037.海で食べるスイカって最高だな!

 アオはやる気に満ちていた。


 棒を地面な突き立てると、その周りを回り始めた。


「いーち!にー!さーん!」


 回り終わって僕が指示を出そうとしたその時。突然、スイカに向かって走り出した。


「……ええっ??なんで場所が分かるの??」


 僕は驚きの光景で目が飛び出そうだった。アオは全速力でスイカへ向かって行く。


 よくよく観察すると、アオは舌打ちのようなことをしていた。あれは、いったい??


 スイカの近くになるとアオは飛び跳ねた。そして、棒を大きく振りかぶって、声を荒げる。


「よーーーいしょーーー!!!」


 着地と同時に棒を振り下ろした。


 バコン!!!


 スイカに棒が勢いよく当たった。スイカは見事に真っ二つになり、美味しそうな赤い部分が姿を現した。

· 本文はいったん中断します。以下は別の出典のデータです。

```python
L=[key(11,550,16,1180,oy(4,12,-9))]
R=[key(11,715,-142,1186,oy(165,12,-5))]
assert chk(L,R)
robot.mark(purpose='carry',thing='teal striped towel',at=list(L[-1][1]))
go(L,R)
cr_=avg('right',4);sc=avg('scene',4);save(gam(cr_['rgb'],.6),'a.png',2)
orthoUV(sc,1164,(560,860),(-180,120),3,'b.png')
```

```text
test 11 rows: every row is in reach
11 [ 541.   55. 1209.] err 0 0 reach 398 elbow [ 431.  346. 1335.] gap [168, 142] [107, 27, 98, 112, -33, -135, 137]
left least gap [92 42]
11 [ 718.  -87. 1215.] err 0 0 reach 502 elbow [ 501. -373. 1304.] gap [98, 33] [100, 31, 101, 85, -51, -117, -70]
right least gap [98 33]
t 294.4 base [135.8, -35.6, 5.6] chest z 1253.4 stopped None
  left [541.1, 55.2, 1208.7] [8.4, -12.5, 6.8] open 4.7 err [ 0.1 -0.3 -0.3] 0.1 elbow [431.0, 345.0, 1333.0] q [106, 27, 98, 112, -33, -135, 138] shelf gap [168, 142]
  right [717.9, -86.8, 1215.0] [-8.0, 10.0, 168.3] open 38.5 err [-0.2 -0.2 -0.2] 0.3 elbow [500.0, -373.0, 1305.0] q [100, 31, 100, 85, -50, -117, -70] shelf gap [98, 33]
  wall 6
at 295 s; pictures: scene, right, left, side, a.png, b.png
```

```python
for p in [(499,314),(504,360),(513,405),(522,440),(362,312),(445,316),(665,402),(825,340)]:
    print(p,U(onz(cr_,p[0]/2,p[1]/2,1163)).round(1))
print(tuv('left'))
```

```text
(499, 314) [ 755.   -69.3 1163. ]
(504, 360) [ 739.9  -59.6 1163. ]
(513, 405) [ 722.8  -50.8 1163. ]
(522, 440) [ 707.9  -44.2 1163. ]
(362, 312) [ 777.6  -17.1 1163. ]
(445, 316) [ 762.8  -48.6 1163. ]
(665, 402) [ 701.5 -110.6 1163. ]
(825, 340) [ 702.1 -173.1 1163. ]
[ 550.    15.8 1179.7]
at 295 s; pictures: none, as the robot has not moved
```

 アオは目隠しを取ってスイカを見た。その瞬間、笑顔で飛び跳ね、大喜びする。


「イェー!」


 アオは僕にピースサインを送ってきた。


「い、いや、凄すぎだよ!なんかアクロバティックみたいだったよ??」


 僕はアオに駆け寄る。


「でしょー!はい!スイカは私の方が早く割れたから私の勝ちー!」


 アオは満面の笑みだった。


「それよりも、なんでスイカの位置が分かったの?」


 アオは人差し指を空へ向かって差しながら、自慢気に話した。


「人魚はね、夜にも海の中を泳ぐの。それに、深くなった時とかは昼間でも暗闇に包まれるワケね?そんな時は自分の目はアテにならないから音波を出してその跳ね返りを感知してるの。そうすることで、立体物を感知できるから見えなくても大丈夫ってわけ」


「す、すごい……」


「でしょでしょー」


「でも、それって少しずるくない?」


 僕が言った瞬間、アオはドキリとしていた。


「し、勝負は勝負だよ!はいっ!私の勝ちだからねー」


 アオはそう言ってスイカを眺めていた。


 僕は割ったスイカを丁寧に切り直して行く。食べやすいようになったら、二人で分けた。


「いただきまーす!」


 いつのまにか夕日に染まった海をながめながら、僕達はスイカを食べた。


「うーん!美味しいー!」


 アオは口をもぐもぐさせた。相変わらず、幸せそうな顔をして食べている。


 僕もその顔を見ながら食べるとなぜが嬉しくなった。冷えていないスイカなのに、なんでこんなに美味しく感じるんだろう?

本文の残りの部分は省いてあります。